La bici busca su espacio en A Coruña. A su favor, una urbe compacta,
gente comprometida y algunas ideas para “calmar” el tráfico.
En su libro Contos da Coruña, Xuxo Souto relata que, en los años de la postguerra, un tal Clemente cosechó fama por su extrema habilidad con la bicicleta. Clemente no se apeaba nunca del sillín: trepaba por las empinadas calles de Montealto, bajaba las escalinatas de la Ciudad Vieja y desafiaba las montañas de sal que los barcos dejaban en el puerto. De ser cierta la historieta, Clemente representaría algo así como la prehistoria de la bici urbana en A Coruña. La historia comenzaría a escribirse bastante más tarde. Su inicio bien puede situarse hace diez años en el café Macondo, en la céntrica calle de San Andrés. Allí se reunieron seis personas que coincidieron en una reflexión: “El año tiene 364 días del coche y solo uno de la bici”. Decicieron ponerle remedio…
Sigue leyendo el reportaje en Ciclosfera.
Y si te interesa, aquí tienes el making-off completo:
Mucho más que bicis
Todo amante del pedal sabe que una bici es siempre mucho más que una bici. Una bici es, por ejemplo, una oportunidad para reconciliarte con… Tu ciudad, pongamos por caso. Confieso que me gusta ver mi imagen reflejada en el cristal trasero de los coches justo antes de adelantarles en la angosta calle del Orzán, donde la bicicleta es liebre y el automóvil, tortuga. Confieso que eso me hace sonreir como un idiota. Confieso que a veces canto mientras sorteo autobuses y coches mal aparcados en la calle Juan Florez, al pie de la Torre Hercón (emblema del desarrollismo local: 119 metros, el Empire State Building de este Manhattan liliputiense que es A Coruña). El tráfico es denso pero en ocasiones me gustaría que lo fuera más. Sí, confieso que sonrío y canturreo, y que no encuentro para ello más que una explicación: ando en bici por mi ciudad.

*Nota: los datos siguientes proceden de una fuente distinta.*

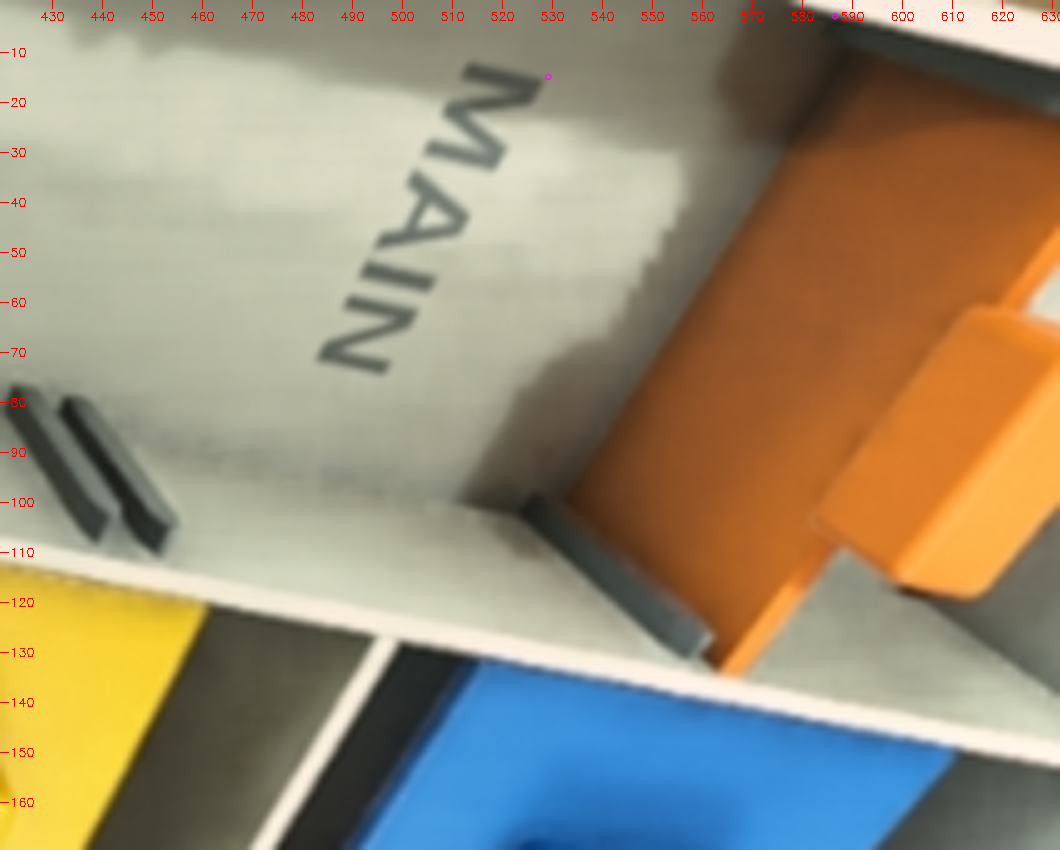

A Javi, Moncho y Manel, tres de las personas que me han dado su visión para elaborar este reportaje, también se les afloja la sonrisa con el pedaleo. Ellos me contaron tres pequeñas historias que confirman eso de que la bici ayuda a iluminar las zonas sombrías de cada cual.
A Moncho lo fui a buscar a su taller y nos marchamos a tomar una cerveza y un zumo al Universal. Me habló de sus clientes como bici-mensajero, entre los que hay pescaderas, fruteros, un restaurante japonés y una tienda de fotos. Le pregunté qué había sido de la bicicleta de carga que hace años había empezado a soldar en una casa ocupada. Me contó que fue su padre, mecánico de coches en Fisterra, quien le ayudó a terminar el trabajo. Me imagino a los dos mano a mano, dejando a un lado diferencias generacionales, econtrándose como padre e hijo.

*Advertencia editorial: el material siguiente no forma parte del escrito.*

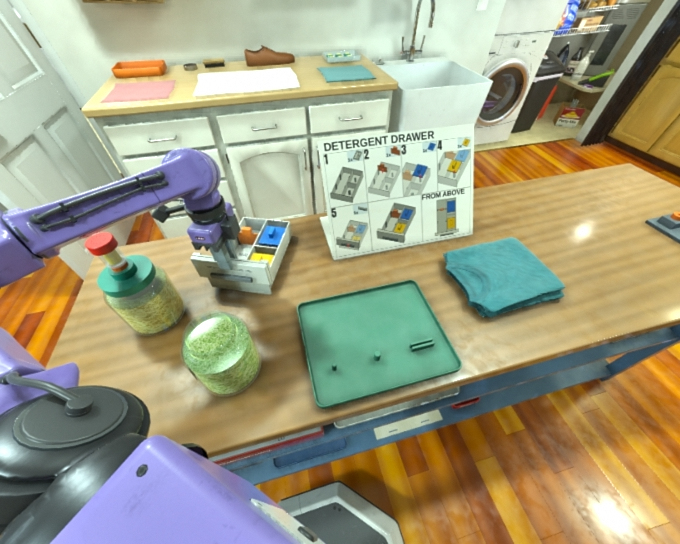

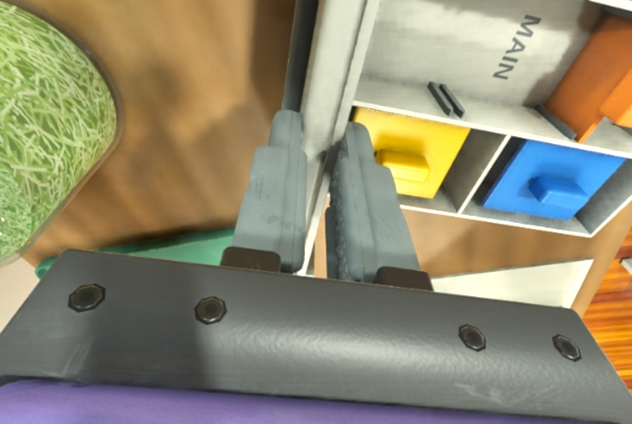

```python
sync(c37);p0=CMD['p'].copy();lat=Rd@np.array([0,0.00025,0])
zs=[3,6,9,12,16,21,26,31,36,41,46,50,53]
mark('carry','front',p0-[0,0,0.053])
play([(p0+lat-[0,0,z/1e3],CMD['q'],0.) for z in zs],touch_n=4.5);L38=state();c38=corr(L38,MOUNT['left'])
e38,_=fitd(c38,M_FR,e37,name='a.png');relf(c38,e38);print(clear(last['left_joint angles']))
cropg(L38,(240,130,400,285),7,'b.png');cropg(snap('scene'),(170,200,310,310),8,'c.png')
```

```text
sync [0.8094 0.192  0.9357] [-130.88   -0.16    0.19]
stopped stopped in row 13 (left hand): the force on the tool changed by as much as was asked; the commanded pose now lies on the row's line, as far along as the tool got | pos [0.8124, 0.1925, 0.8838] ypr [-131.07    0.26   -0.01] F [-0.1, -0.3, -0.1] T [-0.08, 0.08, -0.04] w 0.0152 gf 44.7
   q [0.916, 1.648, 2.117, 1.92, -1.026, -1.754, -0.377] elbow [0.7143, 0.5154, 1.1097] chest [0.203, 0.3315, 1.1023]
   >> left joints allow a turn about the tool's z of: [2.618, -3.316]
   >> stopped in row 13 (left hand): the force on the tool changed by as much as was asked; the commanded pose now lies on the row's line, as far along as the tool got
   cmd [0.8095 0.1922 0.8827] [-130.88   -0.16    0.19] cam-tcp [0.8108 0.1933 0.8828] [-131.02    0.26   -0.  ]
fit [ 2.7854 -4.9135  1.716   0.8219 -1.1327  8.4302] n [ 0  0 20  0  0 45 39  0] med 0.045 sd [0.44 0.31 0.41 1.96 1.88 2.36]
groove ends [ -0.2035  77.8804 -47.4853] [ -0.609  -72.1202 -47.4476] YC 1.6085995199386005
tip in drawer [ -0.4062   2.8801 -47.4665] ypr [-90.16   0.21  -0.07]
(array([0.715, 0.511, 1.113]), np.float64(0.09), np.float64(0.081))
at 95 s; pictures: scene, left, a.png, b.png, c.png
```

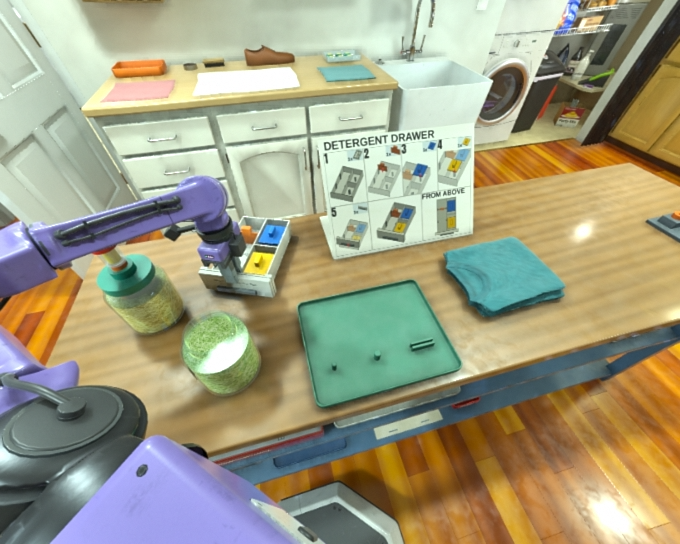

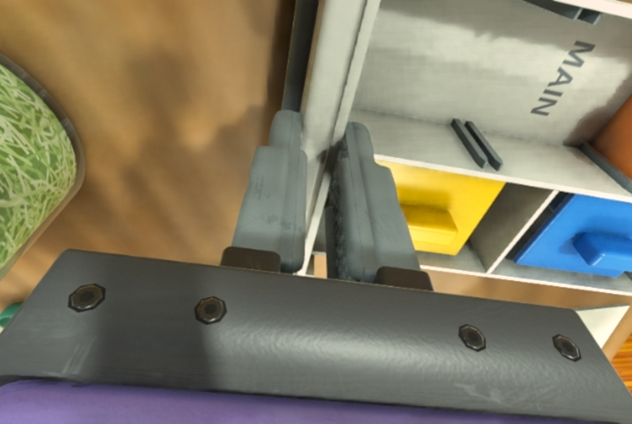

A Javi lo cogí al vuelo un día que me lo curcé en el alto de Os Castros. Él venía con su fixie multicolor y yo volvía de una jornada dominguera con la flaca. Quedamos para tomar algo en el Campo da Leña y me contó que, el día que creyó que todo había terminado con su novia, cogió la bici con la idea de irse hasta Ferrol (50 kilómetros) a sudar frustarción y rabia, sin tener muy claro cómo volvería. Acabó regresando del mismo modo que había ido, a pedales. Cansado, pero con la cabeza lo suficientemente despejada para hacer las paces con su chica.

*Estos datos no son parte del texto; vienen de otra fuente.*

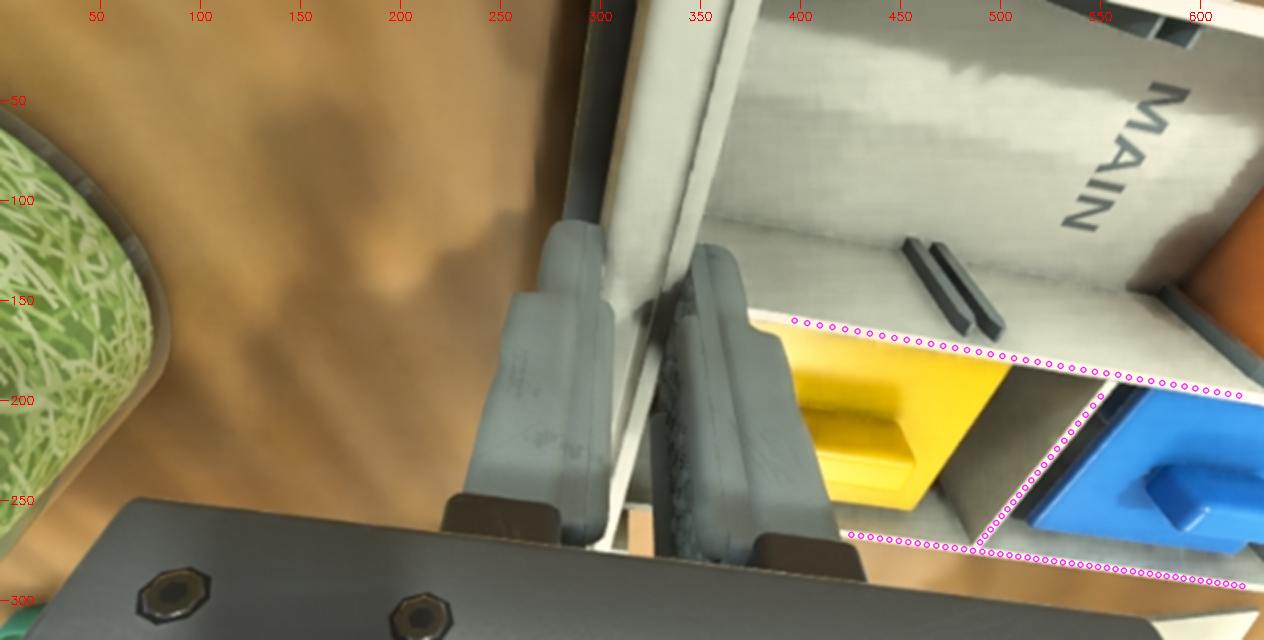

A Manel lo vi en Recyclos, el taller autogestionado de la calle Barcenola. Me mostró orgulloso su BH con tubería Columbus que ha pintado en un elegante tono ocre. Me contó que se ha mudado a Cecebre, a unos 18 kilómetros. Los pocos trenes que paran en el apeadero no admiten bicicletas, así que ha tenido que convencer a los conductores del autobús de línea y ahora la bici viaja cada día en la bodega hasta la estación. El resto del camino hasta el trabajo, en el centro de la ciudad, es cuestión de piernas. Todo lo cual demuestra lo que yo ya sospechaba: que Manel y su BH forman un dúo seductor.